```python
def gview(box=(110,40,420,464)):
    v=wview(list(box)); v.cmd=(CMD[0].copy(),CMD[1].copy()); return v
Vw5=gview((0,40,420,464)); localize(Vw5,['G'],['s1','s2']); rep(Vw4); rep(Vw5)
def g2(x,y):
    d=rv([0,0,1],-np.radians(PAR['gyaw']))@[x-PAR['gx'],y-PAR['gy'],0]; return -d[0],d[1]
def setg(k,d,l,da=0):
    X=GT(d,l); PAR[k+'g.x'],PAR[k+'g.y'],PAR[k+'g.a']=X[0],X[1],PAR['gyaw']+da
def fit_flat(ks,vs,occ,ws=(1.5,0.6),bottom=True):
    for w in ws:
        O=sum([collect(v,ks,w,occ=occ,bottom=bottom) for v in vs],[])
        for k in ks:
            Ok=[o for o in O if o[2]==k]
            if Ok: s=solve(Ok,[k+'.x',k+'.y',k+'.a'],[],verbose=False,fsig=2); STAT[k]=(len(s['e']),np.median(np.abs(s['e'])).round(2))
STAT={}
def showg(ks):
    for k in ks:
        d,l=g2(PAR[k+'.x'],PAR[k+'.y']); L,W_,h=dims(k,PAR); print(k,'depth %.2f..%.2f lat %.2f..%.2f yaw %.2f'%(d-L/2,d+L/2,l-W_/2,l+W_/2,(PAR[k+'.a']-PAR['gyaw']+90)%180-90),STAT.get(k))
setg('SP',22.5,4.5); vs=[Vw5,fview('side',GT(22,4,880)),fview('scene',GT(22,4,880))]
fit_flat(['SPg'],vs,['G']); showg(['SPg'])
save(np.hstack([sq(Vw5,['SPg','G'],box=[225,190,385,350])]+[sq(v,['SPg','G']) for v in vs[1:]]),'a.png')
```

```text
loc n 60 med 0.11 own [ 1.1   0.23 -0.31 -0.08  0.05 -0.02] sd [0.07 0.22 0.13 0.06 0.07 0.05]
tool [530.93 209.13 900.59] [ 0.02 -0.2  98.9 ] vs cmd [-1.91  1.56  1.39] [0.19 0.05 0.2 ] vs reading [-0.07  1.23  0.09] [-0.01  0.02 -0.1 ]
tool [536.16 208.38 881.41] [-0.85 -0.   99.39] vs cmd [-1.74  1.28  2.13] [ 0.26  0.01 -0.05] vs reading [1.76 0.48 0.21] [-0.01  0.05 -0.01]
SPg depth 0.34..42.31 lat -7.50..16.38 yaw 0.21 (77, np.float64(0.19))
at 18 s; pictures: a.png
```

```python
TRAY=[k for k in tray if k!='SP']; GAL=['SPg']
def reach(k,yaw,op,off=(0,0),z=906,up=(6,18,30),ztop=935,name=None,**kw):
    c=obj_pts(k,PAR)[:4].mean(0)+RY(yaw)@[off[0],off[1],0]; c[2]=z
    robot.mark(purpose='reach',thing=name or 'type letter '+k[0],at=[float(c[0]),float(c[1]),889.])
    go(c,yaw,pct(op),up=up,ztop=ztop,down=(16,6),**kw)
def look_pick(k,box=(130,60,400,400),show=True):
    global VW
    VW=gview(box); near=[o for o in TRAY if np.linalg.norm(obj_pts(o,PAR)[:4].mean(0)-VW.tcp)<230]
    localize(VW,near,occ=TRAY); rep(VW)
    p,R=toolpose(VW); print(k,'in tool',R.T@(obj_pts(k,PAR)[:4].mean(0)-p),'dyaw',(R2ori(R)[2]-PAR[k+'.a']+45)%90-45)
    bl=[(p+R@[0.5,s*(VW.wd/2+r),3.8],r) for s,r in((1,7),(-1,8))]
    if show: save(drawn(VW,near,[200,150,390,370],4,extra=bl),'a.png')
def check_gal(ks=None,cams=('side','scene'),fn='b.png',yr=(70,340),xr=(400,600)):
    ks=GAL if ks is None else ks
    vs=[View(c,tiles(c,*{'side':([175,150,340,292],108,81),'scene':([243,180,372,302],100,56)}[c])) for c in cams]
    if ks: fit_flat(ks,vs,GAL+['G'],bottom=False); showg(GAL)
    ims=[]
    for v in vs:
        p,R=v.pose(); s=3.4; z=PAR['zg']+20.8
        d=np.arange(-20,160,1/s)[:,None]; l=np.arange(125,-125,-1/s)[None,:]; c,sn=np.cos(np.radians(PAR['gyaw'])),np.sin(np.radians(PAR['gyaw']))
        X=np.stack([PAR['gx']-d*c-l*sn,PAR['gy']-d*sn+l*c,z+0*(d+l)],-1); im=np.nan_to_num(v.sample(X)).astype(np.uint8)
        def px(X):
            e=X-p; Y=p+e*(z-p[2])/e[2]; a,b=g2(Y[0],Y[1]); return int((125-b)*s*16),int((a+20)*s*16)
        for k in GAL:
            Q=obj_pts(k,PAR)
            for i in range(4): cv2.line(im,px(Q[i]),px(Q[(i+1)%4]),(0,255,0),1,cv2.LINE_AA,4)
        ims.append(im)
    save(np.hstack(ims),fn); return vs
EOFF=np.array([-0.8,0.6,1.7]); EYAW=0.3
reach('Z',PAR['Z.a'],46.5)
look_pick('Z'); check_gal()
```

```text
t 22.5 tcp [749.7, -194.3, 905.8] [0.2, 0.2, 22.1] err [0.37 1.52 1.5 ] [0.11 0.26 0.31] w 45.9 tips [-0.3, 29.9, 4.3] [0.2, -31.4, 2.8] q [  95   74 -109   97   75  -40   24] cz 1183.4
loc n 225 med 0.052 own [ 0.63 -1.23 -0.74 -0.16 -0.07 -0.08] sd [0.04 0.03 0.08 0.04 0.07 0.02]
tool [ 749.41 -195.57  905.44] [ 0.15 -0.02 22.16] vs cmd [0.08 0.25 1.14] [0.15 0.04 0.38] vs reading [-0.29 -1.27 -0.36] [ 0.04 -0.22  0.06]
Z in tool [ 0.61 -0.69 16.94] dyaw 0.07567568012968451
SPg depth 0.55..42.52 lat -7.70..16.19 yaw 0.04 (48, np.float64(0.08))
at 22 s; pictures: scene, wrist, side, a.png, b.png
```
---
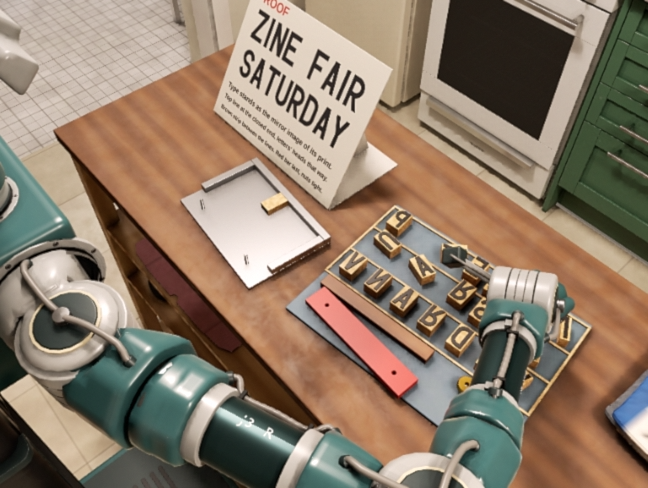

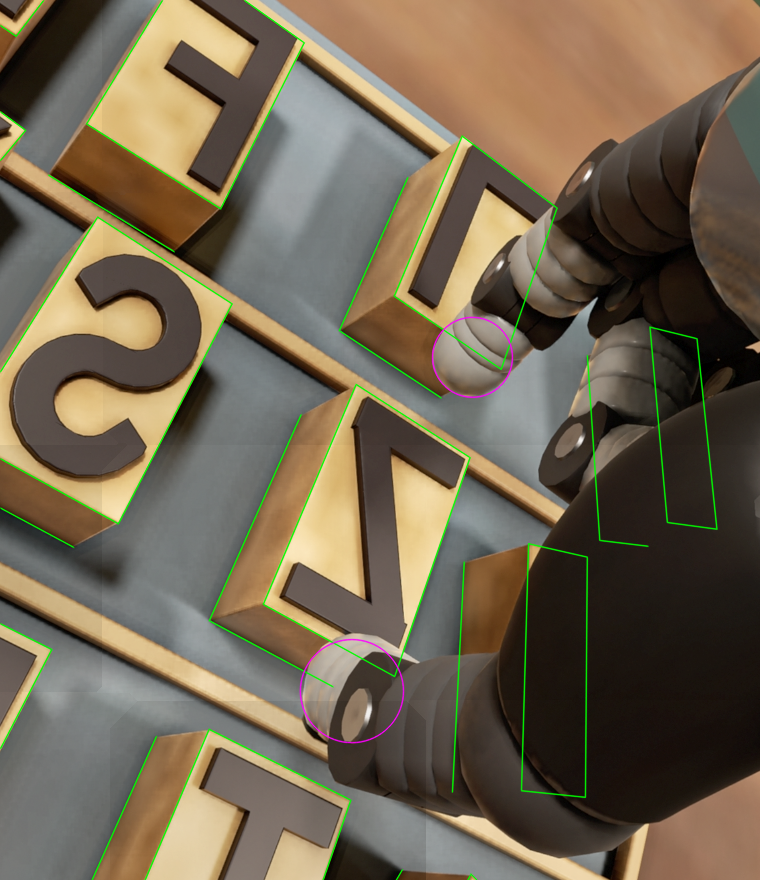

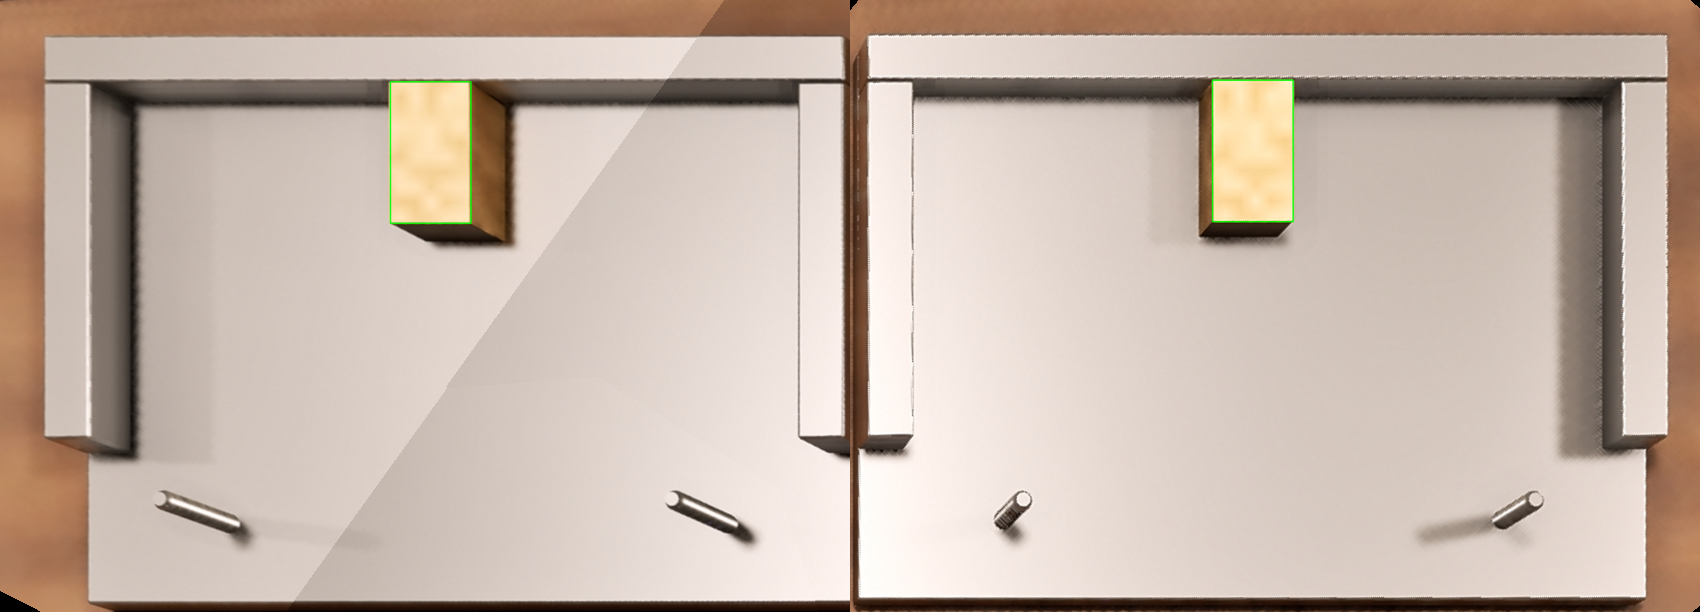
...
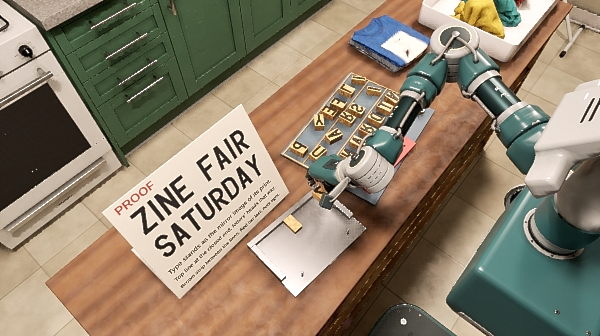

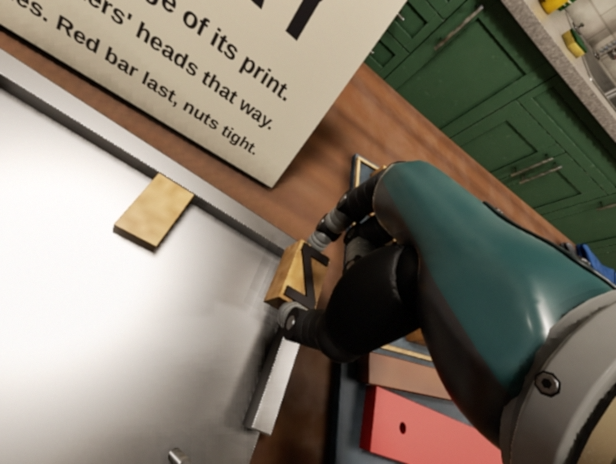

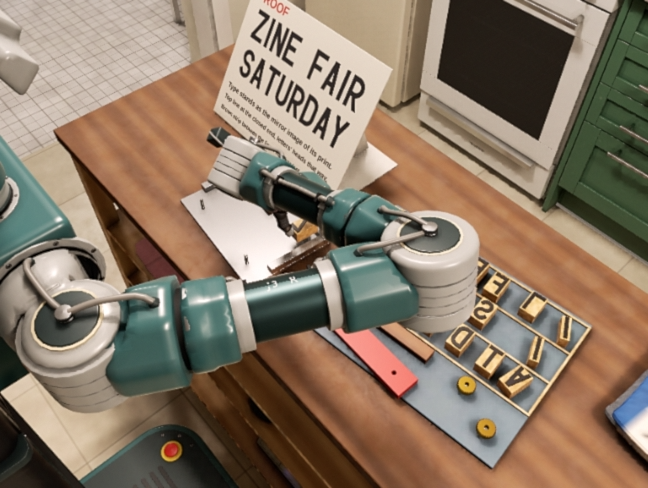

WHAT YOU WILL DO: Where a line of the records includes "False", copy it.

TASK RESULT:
            if Ok: s=solve(Ok,[k+'.x',k+'.y',k+'.a'],[],verbose=False,fsig=2); STAT[k]=(len(s['e']),np.median(np.abs(s['e'])).round(2))
    if ks: fit_flat(ks,vs,GAL+['G'],bottom=False); showg(GAL)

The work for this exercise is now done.